Reviewing the Mail: Week of 3/16

I have three things to tell you about this week -- three books that just might be the best thing you've ever read in your life, or (more likely) something that you'll quite enjoy and maybe even mention as decent to a friend or two -- but, before I tell you about them, I have to tell you about this:

I haven't read these books. I can give no opinion about their contents. But I can tell you what they say about themselves, and the indefinable air that each of them gives off, which is completely unnoticeable to the untrained eye. And so I begin.
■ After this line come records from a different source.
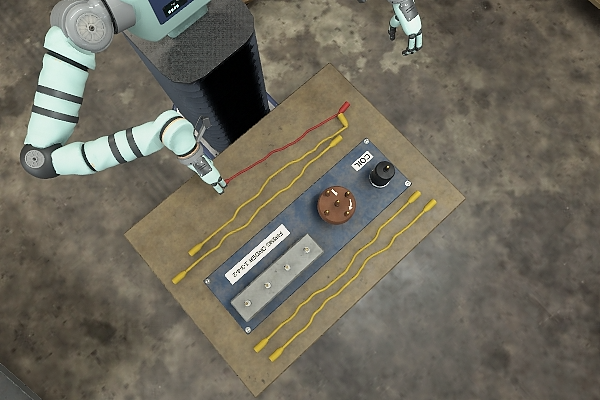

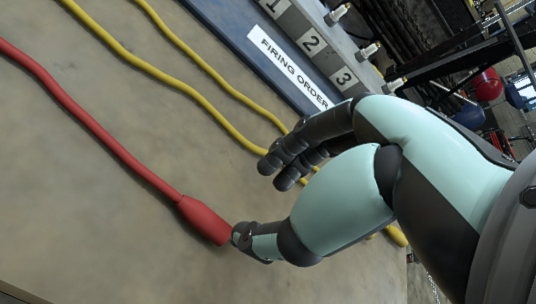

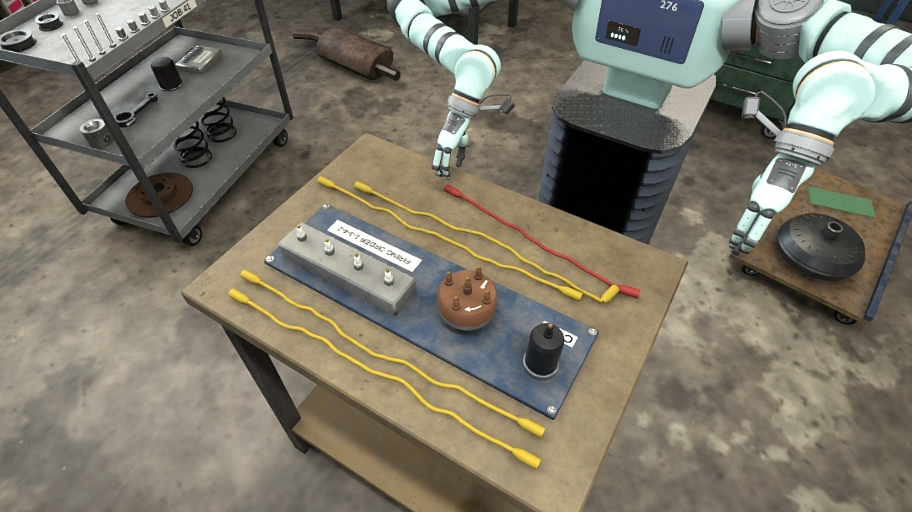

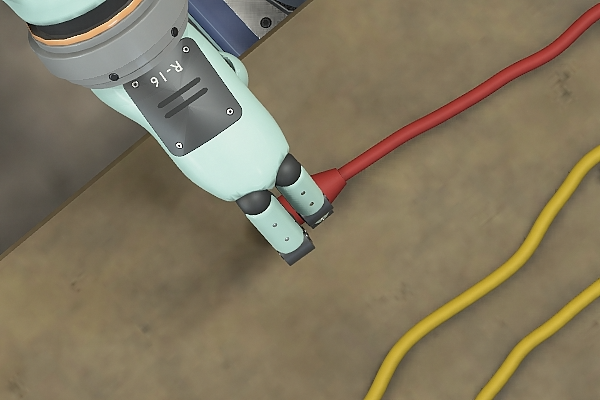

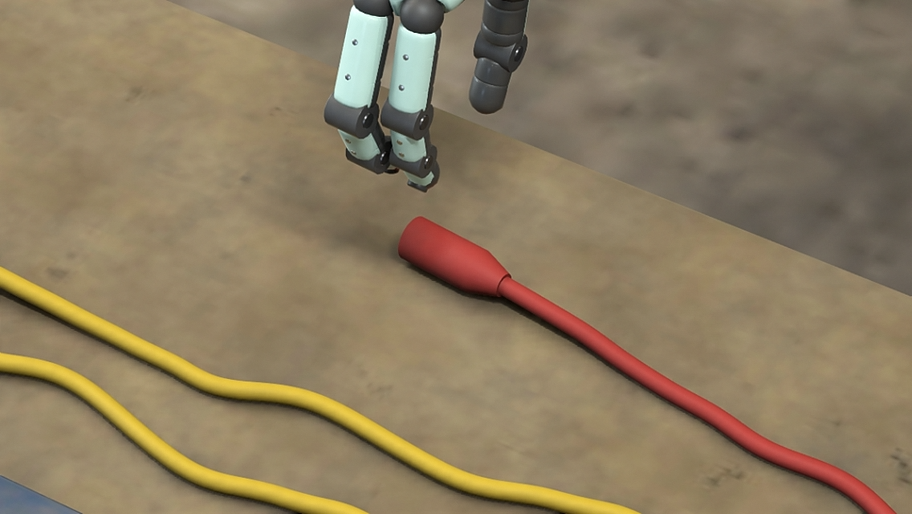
Queen Victoria's Book of Spells is the latest anthology edited by the powerhouse team of Ellen Datlow and Terri Windling (sixteen annual volumes of Year's Best Fantasy & Horror; the influential series of fairy tale retellings that began with Snow White, Rose Red; a series of anthologies for the Young Adult market in recent years; not even to mention their individual achievements), which would be enough for most circumstances. But it's also an uber-steampunk anthology -- not pure steampunk, but encompassing all kinds of fantastic visions of the Victorian era, including but not limited to goggles, dirigibles, and combat parasols -- which are rather popular these days. And the nitpickers prone to criticize the gender balance of anthologies will have to find a new angle of attack, since a full fourteen of the eighteen writers or writing teams here are female. (Those eighteen include Elizabeth Bear, Tanith Lee, Delia Sherman, Jane Yolen, Catherynne M. Valente, and a few non-distaff types like Gregory Magurie, Jeffrey Ford, and James P. Blaylock.) Book of Spells is a Tor trade paperback, officially on sale this Tuesday.
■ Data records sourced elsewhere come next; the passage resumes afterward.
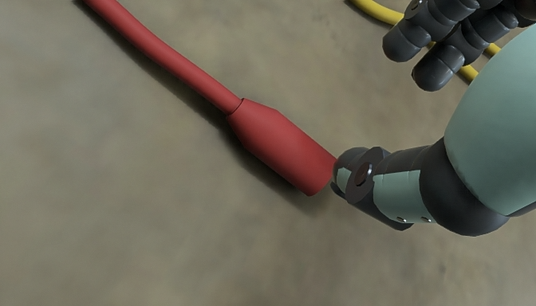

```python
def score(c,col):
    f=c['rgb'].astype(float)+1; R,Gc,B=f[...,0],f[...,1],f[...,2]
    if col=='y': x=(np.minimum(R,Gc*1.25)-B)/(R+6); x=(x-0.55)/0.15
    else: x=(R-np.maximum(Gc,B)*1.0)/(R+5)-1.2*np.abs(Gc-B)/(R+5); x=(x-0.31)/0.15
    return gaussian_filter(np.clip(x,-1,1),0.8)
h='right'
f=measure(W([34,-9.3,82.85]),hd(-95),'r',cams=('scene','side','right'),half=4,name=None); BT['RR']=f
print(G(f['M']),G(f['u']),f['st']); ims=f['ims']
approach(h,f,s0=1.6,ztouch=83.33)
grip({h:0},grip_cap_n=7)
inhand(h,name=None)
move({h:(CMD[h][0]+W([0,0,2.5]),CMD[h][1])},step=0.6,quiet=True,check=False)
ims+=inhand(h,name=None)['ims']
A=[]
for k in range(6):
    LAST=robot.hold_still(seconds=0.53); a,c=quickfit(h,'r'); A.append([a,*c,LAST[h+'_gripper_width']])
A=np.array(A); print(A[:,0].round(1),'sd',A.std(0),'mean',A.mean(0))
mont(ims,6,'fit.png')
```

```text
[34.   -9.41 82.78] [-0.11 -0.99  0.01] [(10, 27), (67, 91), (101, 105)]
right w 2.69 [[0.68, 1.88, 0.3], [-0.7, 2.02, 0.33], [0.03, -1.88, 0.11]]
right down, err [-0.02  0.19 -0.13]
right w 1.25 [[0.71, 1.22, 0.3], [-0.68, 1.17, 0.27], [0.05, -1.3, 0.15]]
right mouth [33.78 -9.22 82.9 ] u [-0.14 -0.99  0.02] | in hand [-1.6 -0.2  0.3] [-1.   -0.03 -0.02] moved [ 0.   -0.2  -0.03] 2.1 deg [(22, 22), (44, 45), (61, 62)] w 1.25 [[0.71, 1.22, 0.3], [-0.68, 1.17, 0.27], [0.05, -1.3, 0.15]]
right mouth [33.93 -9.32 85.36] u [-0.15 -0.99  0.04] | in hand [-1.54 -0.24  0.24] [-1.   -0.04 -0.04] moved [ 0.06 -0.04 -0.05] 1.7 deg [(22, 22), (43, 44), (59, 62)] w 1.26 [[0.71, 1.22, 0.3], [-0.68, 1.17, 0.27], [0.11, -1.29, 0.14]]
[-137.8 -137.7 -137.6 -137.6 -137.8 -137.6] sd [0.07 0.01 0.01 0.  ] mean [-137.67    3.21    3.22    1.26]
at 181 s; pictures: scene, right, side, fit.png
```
Also from Tor, but not coming for another week, is the second book in the planetary adventure "Hellhole" series by Brian Herbert and Kevin J. Anderson, Hellhole Awakening. I didn't read the first one, but I can tell you that there's an exiled rebel general named Adolphus, a ruler called Diadem Michelle Duchenet, a Deep Zone, something called a shadow-Xayan settlement, and, of course, the planet named Hellhole, which will never not make me think of this:



And last for this week is the new novel by much-in-the-news Orson Scott Card: The Gate Thief, the sequel to The Lost Gate. It looks like Card's take on contemporary fantasy, with a teenaged hero who is the scion of a long line of gatemages, with special secret powers that allow them to control access to magical otherworlds (or something vaguely similar to that). Presumably, our hero will be staunchly heterosexual, for those to whom such things are deeply important. This is also from Tor, and will be officially available tomorrow.